State looks to dump leased real estate as remote work leaves offices empty
The state wants to slash nearly a third of its office footprint over the next four years, as government workers stick with remote work arrangements begun during the pandemic and cubicles they once occupied are now often shared or deserted.
Take the Health Care Authority, where 98% of the staff are eligible to work remotely. The agency employs almost 1,600 people, Robin Vazquez, its assistant director for employee resources, told a Senate committee in March. But only about 100 to 180 of them, on average, report to work most days at the authority’s Olympia building. “Some days, it’s a ghost town,” Vazquez said.
It’s not a unique situation.
While the Office of Financial Management doesn’t have an exact figure for state office vacancy rates, it puts the ballpark average somewhere in the 20-30% range. On the Capitol campus, half as many people are coming into the office when the Legislature is not in session compared to before the COVID-19 pandemic, according to the Department of Enterprise Services.
“We have shifted the entire paradigm,” said Yvonne Knutson, senior budget advisor for facilities oversight and planning at the Office of Financial Management.
An initial step in the state’s real estate downsizing plan is for agencies to leave behind space leased on the private market and move into government-owned buildings. The state leases about 11% of its overall space but in the Olympia area the figure is a much higher 32%.
The goal is to cut total office space by at least 20% by 2025 and 30% by 2027. The reduction could save the state about $20 million through 2027. Through 2029, agencies plan to close operations at 50, mostly-leased buildings, relocate from 35 sites and demolish seven facilities.
As they begin consolidating, more state employees are likely to start sharing desks. Maurice Perigo, deputy director and chief operations officer at the Department of Enterprise Services, said a target is one desk for every three people who work at least three days a week remotely.
Different downsizing options
In the past, work-from-home arrangements were not the norm at government agencies.
But after COVID-19 hit in early 2020, governments quickly shifted to telework as part of efforts to keep the virus from spreading. Even as the pandemic has faded, state and local agencies around the country have retained remote work programs, in some cases highlighting them as a perk as they’ve competed in tight labor markets for workers during the past couple of years.
Here in Washington, as more state employees are able to telework, agencies have looked to downsize office space in different ways.
Agencies spread across multiple buildings may consolidate at a single site. That’s the case with the Secretary of State’s Office, which is working to move from six locations into one.
Another option is to relocate several agencies into a single state-owned building. For example, the Natural Resources building may soon house multiple agencies. And the Department of Agriculture is looking to move some of its operations to a new Thurston County location shared with the Department of Labor and Industries.
At Labor and Industries, more than 90% of employees can work remotely most days, Wesley Kirkman, facilities program director, told Senate lawmakers in March. By this fall, he said, the department is looking to shrink its square footage by about 10%.

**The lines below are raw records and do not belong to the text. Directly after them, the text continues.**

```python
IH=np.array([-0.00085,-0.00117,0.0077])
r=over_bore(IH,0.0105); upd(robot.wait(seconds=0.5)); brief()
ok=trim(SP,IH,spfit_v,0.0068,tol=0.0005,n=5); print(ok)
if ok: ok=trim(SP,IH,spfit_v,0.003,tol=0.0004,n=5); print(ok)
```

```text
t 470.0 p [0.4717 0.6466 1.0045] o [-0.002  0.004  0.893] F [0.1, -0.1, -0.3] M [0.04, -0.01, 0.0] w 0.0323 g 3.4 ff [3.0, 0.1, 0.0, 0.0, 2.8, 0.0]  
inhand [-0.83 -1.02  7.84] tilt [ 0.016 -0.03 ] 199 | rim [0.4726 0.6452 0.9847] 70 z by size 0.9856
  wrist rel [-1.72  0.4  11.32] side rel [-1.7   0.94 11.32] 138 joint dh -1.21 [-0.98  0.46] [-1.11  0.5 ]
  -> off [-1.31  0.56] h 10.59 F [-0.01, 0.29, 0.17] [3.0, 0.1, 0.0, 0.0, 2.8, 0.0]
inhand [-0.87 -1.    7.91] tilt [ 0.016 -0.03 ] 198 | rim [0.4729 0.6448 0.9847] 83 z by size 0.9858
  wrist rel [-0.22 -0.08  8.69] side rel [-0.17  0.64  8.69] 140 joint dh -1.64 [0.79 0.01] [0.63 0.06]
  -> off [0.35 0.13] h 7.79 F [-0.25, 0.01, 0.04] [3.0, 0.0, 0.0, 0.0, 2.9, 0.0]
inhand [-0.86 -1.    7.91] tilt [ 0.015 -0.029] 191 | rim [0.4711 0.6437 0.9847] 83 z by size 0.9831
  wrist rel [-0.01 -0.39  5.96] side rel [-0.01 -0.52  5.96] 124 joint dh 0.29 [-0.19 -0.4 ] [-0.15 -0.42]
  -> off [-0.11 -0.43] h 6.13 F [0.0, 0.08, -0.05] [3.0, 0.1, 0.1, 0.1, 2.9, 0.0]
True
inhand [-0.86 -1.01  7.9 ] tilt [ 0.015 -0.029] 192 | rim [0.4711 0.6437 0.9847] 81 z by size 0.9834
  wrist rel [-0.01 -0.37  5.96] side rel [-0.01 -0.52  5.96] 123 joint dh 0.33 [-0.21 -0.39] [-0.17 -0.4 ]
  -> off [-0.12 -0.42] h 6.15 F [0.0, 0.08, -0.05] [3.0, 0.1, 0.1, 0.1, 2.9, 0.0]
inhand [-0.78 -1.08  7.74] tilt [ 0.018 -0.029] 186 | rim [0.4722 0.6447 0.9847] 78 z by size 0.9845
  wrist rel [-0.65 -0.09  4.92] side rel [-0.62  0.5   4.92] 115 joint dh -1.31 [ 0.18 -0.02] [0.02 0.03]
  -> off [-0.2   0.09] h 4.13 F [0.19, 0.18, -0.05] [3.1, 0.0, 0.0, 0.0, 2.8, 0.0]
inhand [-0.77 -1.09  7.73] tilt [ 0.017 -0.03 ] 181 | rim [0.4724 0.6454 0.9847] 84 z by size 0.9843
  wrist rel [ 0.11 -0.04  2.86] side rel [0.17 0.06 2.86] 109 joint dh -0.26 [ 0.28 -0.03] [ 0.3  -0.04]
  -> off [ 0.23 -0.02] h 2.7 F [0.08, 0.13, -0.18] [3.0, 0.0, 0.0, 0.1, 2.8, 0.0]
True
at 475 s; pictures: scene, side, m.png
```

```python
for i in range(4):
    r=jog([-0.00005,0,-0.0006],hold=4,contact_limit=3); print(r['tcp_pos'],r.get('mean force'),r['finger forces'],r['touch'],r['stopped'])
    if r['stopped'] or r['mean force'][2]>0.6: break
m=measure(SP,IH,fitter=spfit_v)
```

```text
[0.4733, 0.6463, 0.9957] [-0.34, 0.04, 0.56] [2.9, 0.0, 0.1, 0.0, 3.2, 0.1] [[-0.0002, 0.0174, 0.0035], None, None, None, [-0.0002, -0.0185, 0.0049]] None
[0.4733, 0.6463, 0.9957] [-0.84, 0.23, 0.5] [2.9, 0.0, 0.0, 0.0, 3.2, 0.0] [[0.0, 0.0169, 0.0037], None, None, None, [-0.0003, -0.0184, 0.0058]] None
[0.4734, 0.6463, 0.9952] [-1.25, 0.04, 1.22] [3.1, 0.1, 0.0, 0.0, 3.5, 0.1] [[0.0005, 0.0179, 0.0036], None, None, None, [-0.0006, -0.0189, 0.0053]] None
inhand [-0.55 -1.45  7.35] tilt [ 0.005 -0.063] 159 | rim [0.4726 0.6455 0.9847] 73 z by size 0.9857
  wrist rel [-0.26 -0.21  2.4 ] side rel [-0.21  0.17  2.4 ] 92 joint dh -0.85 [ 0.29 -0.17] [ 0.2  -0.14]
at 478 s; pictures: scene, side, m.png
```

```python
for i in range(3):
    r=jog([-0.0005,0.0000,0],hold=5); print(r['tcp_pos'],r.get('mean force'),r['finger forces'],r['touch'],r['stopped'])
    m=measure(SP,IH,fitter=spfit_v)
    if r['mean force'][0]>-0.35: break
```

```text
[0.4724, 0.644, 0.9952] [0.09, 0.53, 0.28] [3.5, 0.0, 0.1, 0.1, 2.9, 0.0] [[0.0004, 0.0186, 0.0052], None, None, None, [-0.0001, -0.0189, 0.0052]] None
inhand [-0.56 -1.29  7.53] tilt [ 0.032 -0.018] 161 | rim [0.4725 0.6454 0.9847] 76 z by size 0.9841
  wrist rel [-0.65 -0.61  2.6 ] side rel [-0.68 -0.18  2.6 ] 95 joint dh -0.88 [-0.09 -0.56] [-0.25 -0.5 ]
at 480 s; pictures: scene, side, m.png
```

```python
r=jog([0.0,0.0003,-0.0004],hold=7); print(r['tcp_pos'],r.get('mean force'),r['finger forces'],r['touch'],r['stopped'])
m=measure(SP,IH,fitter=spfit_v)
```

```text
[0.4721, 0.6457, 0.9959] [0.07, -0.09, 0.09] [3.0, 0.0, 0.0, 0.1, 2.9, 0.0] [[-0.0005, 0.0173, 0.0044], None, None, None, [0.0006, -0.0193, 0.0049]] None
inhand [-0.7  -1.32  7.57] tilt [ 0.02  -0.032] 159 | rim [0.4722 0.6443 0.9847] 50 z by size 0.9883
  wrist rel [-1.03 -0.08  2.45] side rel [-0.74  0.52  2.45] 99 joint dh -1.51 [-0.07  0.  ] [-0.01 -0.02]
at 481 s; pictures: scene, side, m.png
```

Desk-sharing can help reduce an agency’s space needs, but it can also bring other considerations–like protecting personal information and finding room for file storage.
In a March 10 Senate State Government and Elections Committee meeting, some legislators questioned whether remote work is good for state employee productivity. It’s a concern others have raised outside of Washington in recent months.
“How can you stay focused and do that and make sure we’re doing the job we’re supposed to do for the people that we are working for?” Sen. Perry Dozier, R-Waitsburg, said at the hearing.
While the state doesn’t have data on productivity for remote work, Michaela Doelman, the state’s chief human resources officer, said state employees working away from offices have continued to meet performance goals.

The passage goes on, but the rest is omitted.